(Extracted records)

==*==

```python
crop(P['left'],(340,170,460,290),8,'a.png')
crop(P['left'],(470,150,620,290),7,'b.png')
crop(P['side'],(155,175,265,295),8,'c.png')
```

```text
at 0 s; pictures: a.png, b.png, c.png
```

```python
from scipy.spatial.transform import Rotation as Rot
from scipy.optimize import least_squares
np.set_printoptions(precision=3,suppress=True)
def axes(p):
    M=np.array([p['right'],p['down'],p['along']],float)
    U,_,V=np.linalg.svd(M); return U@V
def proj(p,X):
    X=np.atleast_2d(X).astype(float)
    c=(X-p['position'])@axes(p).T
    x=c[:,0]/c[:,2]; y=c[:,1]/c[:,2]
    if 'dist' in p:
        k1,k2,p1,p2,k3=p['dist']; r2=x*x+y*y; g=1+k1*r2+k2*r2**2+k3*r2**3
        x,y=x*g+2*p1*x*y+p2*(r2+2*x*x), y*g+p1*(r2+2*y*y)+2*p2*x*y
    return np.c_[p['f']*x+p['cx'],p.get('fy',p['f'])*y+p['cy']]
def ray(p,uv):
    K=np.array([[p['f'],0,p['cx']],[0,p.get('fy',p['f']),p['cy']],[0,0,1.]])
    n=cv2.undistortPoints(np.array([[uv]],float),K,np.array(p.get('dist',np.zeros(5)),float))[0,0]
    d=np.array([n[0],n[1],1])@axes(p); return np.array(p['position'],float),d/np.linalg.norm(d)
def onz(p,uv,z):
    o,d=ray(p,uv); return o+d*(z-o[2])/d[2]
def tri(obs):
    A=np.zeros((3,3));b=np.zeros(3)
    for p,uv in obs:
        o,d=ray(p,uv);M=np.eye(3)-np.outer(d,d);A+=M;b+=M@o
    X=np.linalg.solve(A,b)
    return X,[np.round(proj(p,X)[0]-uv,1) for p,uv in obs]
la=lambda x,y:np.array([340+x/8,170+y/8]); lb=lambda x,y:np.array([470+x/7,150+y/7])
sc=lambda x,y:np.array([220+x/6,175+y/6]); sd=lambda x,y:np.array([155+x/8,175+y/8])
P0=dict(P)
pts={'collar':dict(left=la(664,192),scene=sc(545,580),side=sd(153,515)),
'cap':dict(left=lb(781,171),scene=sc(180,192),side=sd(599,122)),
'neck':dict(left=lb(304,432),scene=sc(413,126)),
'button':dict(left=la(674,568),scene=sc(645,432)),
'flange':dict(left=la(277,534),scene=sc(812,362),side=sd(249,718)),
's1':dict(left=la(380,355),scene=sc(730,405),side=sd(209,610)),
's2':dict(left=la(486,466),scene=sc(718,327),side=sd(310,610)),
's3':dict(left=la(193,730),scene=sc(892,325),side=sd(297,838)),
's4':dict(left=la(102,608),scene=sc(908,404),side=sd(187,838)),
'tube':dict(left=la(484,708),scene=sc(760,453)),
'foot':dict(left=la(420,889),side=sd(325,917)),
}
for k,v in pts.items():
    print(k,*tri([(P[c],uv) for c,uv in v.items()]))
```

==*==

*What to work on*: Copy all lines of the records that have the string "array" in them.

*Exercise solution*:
    M=np.array([p['right'],p['down'],p['along']],float)
    K=np.array([[p['f'],0,p['cx']],[0,p.get('fy',p['f']),p['cy']],[0,0,1.]])
    n=cv2.undistortPoints(np.array([[uv]],float),K,np.array(p.get('dist',np.zeros(5)),float))[0,0]
    d=np.array([n[0],n[1],1])@axes(p); return np.array(p['position'],float),d/np.linalg.norm(d)
la=lambda x,y:np.array([340+x/8,170+y/8]); lb=lambda x,y:np.array([470+x/7,150+y/7])
sc=lambda x,y:np.array([220+x/6,175+y/6]); sd=lambda x,y:np.array([155+x/8,175+y/8])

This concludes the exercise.